Laura continues running through the forest, but all paths lead back to the inn. She runs upstairs and stumbles upon a gruesome scene: the drowned Charlie lying in a bathtub full of blood while Britney stabs her abusive husband.

The filmmakers cut (one might say awkwardly) to another scene explaining the backstory of the little girl and the doll. In this scene, the little girl’s parents are being lectured at by a priest: “The reason your daughter can see ghosts is because she played a game originating in ancient Asia which uses the pen and board as a medium to summon the spirit, and in this case a spirit hiding in the doll.” He adds, “I checked the church record and it said that in the 1930s there was an evil sorcerer that came to Sass Town, and was sacrificing little girls to the demons. And Adele was one of the victims.” The doll, Adele, must wander around until the end of time. Also, Adele died and her parents put her ashes inside the doll “as if she were still alive.” Adele’s father was Mr. Lawst, her mother was Mrs. Lawst, and they chopped the sorceror’s body into pieces (presumably to make breakfast steak). 

Helpfully, the priest also has a newspaper explaining the story of Britney and Charlie, summarized with the old-timely headline “A husband was killed at Lawst Inn his body was dismembered and cooked.”


Laura runs through the flashback and suddenly realizes, shockingly, that she too is dead, though the circumstances are slightly unclear. Based on the spectacular flashback montage scored with a soaring pop song that follows this revelation, Laura and Steven met in college and then planned to drive from San Francisco to his parents in Galveston, but they were both in a car accident. Steven died but Laura is in a coma.

The Lawsts appear before her and explain that seven days is the limit and today is the deadline. Now that she remembers what happened, she can return to her body. Steven couldn’t tell her what was going on, Mrs. Lawst explains, because “Your soul would have to be strong enough to recover your memory on your own, or else you would have ended up like Nicole and Peter. Only strong souls survive.”

“Yeah,” the ghost girl says. “Those two easily chickened out.”

Mrs. Lawst explains more of the rules: Steven would have to repeat every moment before his death every seven days, which was also a choice Mr. and Mrs. Lawst made to be with their daughter. 

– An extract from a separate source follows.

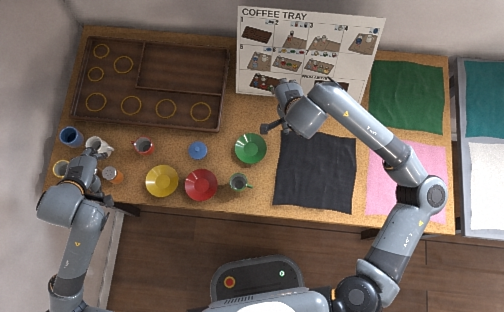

Laura decides to look for Steven to tell him she loves him rather than return to her body in the real world. She runs through the forest. And then a boulder falls on top of her.

Laura wakes up in the hospital. As she sits in a wheelchair, two nurses talk about her situation. “Lucky girl. I heard that her boyfriend took the hit for her. Too bad he didn’t make it.”

“If someone loved me like that, I’d marry him in a heartbeat.”

“Oh no, I can’t go on with this. We witness all kinds of pain every day but this job doesn’t allow us to shed tears.”

Laura looks at a picture and remembers what really happened. She and Steven stopped their car and took photos by the side of the road. They met Nicole and Peter briefly on a motorcycle. Then they continued in the car, listening to an emergency radio broadcast saying there is flooding in the area (we see no rain but we hear thunder). Laura and Steven argue about meeting his parents. Then they drive through a landslide. A big boulder falls onto the car, but Steven manages to shield Laura somehow by hugging her.

In the end, Laura uses the gigantic pencil to contact a spirit that might or might not be Steven.

The End



I wish to summarize my appreciation of The Last Inn with one sentence: This film must be seen. It is truly from a different dimension than the one in which you live. A much, much better dimension. One can only hope director David Kuan and writers Bill Jones and Catherine Lewis continue to make films as special as this one.